1. ## variance

Could someone give me a working definition of variance? From what I understand, standard deviation is the data's average amount of dispersal around the mean...so then we square that and get variance but I don't understand what variance tells me. Any help would be appreciated.

jjmclell

2. Originally Posted by jjmclell
Could someone give me a working definition of variance? From what I understand, standard deviation is the data's average amount of dispersal around the mean...so then we square that and get variance but I don't understand what variance tells me. Any help would be appreciated.

jjmclell
Well you don't understand what standard deviation is. It is the root mean
square dispersion (if you will) about the mean. The variance is the mean

RonL

3. Ok, thanks. Can you tell me though why we square the deviation in the variance calc?...Is it just to get rid of negative deviations? It is hard for me to understand why we would want to express the average squared deviation.

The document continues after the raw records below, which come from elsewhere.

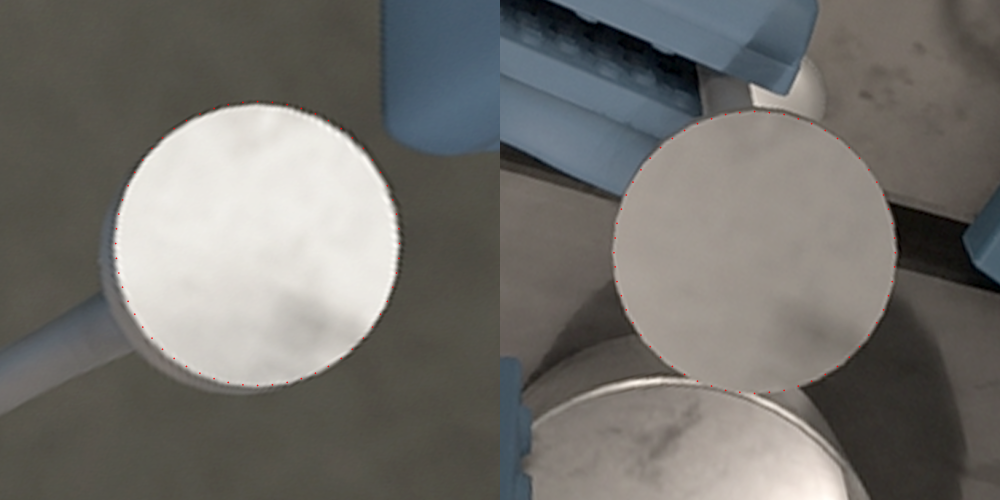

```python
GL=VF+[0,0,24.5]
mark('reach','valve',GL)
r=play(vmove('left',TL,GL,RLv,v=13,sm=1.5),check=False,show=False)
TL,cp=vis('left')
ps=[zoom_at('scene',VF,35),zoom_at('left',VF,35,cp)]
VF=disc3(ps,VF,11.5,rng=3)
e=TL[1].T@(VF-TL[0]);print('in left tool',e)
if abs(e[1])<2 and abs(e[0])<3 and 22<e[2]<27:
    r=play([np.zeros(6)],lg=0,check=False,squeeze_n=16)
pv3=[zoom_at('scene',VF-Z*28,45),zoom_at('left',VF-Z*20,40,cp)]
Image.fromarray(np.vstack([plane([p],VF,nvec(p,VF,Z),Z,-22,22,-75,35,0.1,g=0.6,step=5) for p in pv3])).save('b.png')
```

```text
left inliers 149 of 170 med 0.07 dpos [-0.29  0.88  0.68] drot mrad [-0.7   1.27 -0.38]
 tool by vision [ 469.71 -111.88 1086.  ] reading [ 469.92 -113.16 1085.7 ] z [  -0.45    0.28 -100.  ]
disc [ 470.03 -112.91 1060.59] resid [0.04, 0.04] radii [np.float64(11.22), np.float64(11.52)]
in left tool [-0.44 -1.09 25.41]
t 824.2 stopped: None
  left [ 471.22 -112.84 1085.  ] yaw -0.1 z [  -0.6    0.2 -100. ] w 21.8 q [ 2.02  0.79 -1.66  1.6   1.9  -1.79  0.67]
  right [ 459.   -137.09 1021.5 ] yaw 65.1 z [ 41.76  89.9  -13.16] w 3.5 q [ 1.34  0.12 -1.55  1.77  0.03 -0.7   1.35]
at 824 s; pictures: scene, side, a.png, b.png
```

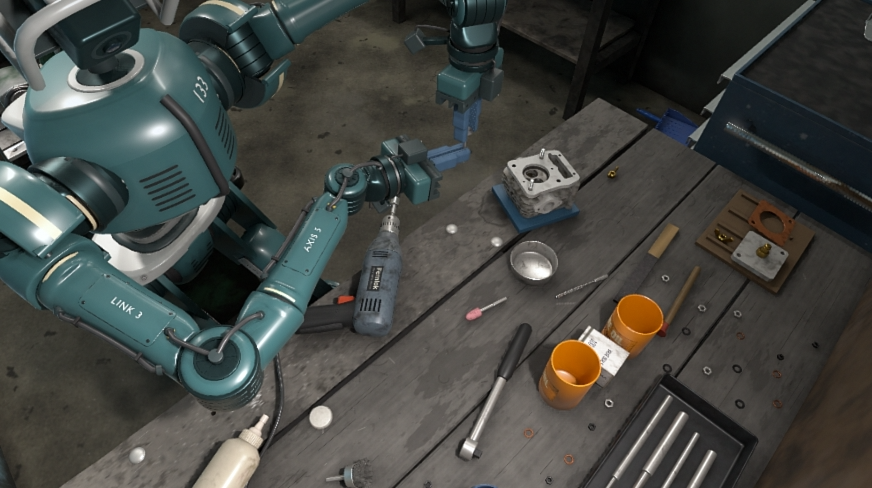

4. Originally Posted by jjmclell
Ok, thanks. Can you tell me though why we square the deviation in the variance calc?...Is it just to get rid of negative deviations? It is hard for me to understand why we would want to express the average squared deviation.
When finding some sort of measure of the "deviation on average" we need to average something positive (otherwise for a symmetric distribution at least we would get zero. So to keep things simple we have the family of measures of average deviation:

$\root n \of {Average(|x-\bar{x}|^n})$

To keep this smooth we want $n$ to be even, then the simplest case is for $n=2$ which is the standard deviation.

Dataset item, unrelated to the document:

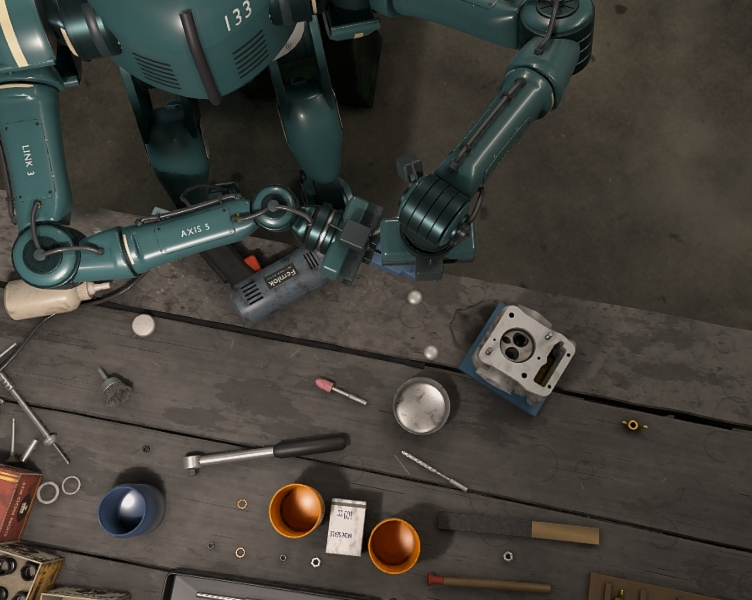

(The average absolute deviation is used sometimes, but is not as generally useful as the standard deviation.)

RonL

5. jjmclell,

Just to add to CaptainBlack's remarks, another reason why we like to work with variance is that variances "add up": that is, if X and Y are independent random variables, then the variance of X+Y is the variance of X plus the variance of Y:

$var(X+Y) = var(X) + var(Y)$.

This is not true of standard deviations.

Standard deviations, on the other hand, have a more natural dimension, the same as the original random variable. For example, if your sample data is measured in feet (people's heights, for example), then the standard deviation is also in feet. The variance, on the other hand, will be measured in square feet. So the standard deviation may have a more intuitive "feel" about it.